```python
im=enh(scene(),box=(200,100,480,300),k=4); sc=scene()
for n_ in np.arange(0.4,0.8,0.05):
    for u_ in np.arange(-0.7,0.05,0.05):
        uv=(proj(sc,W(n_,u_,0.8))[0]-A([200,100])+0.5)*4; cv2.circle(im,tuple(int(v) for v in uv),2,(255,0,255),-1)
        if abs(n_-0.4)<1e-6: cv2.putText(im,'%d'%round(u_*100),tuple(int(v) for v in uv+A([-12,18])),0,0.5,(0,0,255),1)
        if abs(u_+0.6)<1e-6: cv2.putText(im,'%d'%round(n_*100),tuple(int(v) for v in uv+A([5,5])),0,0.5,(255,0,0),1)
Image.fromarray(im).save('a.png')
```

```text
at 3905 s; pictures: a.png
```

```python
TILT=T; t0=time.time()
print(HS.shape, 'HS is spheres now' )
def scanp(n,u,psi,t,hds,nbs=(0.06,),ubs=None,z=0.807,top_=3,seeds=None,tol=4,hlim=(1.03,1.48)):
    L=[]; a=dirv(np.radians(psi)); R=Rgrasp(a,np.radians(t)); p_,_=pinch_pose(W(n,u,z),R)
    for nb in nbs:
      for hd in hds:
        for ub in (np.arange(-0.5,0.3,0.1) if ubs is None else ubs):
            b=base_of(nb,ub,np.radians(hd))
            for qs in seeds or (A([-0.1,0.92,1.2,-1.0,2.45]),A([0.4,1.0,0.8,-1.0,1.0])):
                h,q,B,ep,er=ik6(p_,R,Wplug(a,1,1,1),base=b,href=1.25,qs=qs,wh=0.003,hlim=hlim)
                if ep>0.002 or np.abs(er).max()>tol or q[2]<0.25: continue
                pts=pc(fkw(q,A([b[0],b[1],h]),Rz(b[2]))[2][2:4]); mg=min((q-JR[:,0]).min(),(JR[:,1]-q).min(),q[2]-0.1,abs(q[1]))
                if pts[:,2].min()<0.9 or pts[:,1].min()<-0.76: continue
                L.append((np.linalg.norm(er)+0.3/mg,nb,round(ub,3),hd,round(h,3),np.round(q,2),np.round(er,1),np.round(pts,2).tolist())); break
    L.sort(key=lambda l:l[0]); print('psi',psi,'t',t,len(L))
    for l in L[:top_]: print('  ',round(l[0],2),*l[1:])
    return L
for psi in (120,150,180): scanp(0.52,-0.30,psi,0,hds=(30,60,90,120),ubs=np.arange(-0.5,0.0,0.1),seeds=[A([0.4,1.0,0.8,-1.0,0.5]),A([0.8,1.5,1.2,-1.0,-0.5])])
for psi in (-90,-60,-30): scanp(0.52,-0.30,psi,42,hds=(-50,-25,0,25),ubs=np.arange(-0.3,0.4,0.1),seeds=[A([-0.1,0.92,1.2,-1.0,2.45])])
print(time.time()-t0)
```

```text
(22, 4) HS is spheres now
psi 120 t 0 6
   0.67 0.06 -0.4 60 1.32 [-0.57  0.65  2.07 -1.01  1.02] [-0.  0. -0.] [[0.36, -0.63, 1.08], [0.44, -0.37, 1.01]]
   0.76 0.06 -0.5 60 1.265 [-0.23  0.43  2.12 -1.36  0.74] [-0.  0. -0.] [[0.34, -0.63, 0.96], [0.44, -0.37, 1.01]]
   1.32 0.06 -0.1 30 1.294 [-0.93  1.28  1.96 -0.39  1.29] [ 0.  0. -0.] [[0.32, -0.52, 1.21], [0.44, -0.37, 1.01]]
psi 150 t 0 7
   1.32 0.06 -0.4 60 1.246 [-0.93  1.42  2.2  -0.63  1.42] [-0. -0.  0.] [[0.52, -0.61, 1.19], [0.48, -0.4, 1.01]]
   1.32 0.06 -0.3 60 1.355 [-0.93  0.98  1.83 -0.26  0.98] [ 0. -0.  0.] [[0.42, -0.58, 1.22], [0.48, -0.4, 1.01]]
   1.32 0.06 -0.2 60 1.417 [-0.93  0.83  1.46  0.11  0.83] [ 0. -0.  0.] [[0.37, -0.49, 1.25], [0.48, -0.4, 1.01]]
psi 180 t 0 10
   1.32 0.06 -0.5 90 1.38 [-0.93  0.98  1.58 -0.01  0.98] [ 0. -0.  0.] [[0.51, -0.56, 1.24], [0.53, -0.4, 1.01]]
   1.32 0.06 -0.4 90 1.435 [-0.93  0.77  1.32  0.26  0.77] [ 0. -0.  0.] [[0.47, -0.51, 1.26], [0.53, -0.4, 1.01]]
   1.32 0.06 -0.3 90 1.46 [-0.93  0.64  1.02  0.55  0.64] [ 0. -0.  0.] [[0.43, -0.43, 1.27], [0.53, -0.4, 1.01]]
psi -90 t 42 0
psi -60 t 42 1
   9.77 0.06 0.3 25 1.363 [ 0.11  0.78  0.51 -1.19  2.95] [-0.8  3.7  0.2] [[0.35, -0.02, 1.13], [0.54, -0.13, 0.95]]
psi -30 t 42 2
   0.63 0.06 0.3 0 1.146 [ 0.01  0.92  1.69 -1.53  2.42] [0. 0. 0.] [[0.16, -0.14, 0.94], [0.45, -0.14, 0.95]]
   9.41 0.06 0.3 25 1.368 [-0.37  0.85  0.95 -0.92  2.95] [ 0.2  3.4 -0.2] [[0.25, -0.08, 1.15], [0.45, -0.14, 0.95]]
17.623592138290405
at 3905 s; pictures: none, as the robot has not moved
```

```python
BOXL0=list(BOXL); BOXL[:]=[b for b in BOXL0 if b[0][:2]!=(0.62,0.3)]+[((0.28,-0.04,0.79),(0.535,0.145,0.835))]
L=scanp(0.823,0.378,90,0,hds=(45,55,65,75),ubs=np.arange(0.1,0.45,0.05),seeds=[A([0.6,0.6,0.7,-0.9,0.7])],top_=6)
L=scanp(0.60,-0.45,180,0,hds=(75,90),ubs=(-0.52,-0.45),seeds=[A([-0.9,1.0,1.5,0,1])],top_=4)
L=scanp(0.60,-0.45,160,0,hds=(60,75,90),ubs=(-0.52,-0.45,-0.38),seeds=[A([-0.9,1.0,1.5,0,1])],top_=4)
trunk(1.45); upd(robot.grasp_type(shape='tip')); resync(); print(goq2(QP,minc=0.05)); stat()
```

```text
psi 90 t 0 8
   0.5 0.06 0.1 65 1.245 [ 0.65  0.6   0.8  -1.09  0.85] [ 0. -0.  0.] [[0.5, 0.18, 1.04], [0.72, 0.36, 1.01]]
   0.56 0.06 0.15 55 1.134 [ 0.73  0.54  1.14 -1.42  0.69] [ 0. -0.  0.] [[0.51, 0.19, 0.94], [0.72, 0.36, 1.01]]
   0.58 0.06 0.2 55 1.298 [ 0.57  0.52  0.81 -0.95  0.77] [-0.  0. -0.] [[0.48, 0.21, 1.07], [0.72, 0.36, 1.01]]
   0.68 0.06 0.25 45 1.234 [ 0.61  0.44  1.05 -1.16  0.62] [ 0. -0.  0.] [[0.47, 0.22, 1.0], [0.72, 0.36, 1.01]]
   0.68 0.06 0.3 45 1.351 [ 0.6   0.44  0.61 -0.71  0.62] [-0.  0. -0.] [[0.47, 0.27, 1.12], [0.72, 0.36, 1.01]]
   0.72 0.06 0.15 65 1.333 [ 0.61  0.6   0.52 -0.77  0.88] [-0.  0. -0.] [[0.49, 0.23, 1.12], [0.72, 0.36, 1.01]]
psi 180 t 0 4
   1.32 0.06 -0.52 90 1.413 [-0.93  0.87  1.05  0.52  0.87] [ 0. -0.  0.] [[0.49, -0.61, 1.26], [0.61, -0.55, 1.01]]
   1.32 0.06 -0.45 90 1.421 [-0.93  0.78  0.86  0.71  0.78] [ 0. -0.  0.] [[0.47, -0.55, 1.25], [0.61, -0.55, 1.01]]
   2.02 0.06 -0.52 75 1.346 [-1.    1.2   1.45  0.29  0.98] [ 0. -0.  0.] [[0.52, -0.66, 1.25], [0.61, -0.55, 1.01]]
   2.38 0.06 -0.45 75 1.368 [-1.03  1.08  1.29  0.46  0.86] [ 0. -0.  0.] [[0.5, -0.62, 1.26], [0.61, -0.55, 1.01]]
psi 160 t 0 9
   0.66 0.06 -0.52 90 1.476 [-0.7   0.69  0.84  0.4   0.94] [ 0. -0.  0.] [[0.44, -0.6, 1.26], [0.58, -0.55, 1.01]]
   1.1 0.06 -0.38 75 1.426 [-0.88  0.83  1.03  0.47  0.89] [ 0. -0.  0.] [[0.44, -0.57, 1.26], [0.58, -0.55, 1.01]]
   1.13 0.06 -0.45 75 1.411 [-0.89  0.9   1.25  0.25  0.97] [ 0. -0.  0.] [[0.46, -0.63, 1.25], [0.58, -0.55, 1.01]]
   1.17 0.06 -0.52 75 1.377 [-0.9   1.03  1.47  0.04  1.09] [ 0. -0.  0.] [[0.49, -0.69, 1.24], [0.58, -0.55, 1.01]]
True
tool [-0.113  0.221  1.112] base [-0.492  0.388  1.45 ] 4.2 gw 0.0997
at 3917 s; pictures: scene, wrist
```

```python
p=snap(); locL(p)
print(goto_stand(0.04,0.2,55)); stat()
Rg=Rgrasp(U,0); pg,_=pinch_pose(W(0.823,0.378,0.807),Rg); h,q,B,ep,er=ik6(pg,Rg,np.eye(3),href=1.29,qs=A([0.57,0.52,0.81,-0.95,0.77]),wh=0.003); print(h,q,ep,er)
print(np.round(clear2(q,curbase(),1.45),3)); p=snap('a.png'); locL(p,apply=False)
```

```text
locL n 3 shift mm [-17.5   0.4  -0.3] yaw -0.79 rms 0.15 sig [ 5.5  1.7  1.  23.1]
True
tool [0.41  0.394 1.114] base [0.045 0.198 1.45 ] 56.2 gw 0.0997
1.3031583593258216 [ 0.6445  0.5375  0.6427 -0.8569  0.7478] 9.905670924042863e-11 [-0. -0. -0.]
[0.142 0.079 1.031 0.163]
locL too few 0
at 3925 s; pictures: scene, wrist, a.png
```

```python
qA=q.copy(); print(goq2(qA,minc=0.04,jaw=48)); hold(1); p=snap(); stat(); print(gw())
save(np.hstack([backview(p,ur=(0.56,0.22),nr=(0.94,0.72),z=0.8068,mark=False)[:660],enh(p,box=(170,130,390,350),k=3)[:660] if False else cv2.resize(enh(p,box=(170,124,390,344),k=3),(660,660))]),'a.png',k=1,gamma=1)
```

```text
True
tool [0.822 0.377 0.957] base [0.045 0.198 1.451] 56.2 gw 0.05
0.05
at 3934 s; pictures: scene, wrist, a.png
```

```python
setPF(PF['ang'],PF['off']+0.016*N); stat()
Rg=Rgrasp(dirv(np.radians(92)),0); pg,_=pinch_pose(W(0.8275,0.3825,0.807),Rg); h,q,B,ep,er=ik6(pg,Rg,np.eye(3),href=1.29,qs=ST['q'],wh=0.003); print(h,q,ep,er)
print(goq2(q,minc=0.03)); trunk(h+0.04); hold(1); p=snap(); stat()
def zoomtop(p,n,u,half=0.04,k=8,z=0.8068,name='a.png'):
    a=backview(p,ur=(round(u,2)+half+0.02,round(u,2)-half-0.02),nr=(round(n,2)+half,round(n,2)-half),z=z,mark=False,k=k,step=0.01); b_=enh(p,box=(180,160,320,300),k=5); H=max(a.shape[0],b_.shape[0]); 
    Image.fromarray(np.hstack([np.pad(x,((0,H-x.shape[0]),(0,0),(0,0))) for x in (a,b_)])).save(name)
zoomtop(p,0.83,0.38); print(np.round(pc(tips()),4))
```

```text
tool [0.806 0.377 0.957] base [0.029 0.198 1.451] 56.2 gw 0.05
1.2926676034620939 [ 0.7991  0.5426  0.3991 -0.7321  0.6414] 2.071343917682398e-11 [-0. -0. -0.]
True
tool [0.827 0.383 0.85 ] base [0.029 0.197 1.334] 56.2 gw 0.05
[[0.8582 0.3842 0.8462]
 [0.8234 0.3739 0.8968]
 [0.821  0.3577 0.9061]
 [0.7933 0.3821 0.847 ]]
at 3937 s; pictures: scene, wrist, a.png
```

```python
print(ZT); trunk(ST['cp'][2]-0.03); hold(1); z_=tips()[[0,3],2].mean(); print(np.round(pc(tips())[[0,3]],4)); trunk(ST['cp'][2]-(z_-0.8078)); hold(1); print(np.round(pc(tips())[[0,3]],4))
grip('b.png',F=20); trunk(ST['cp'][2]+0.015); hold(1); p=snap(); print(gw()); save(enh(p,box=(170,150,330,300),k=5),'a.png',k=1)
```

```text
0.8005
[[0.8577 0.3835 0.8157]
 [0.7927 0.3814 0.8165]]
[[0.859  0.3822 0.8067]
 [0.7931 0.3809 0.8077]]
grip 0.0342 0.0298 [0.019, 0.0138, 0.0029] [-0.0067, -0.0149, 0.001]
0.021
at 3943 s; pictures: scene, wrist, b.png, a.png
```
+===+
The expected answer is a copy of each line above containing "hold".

qA=q.copy(); print(goq2(qA,minc=0.04,jaw=48)); hold(1); p=snap(); stat(); print(gw())
print(goq2(q,minc=0.03)); trunk(h+0.04); hold(1); p=snap(); stat()
print(ZT); trunk(ST['cp'][2]-0.03); hold(1); z_=tips()[[0,3],2].mean(); print(np.round(pc(tips())[[0,3]],4)); trunk(ST['cp'][2]-(z_-0.8078)); hold(1); print(np.round(pc(tips())[[0,3]],4))
grip('b.png',F=20); trunk(ST['cp'][2]+0.015); hold(1); p=snap(); print(gw()); save(enh(p,box=(170,150,330,300),k=5),'a.png',k=1)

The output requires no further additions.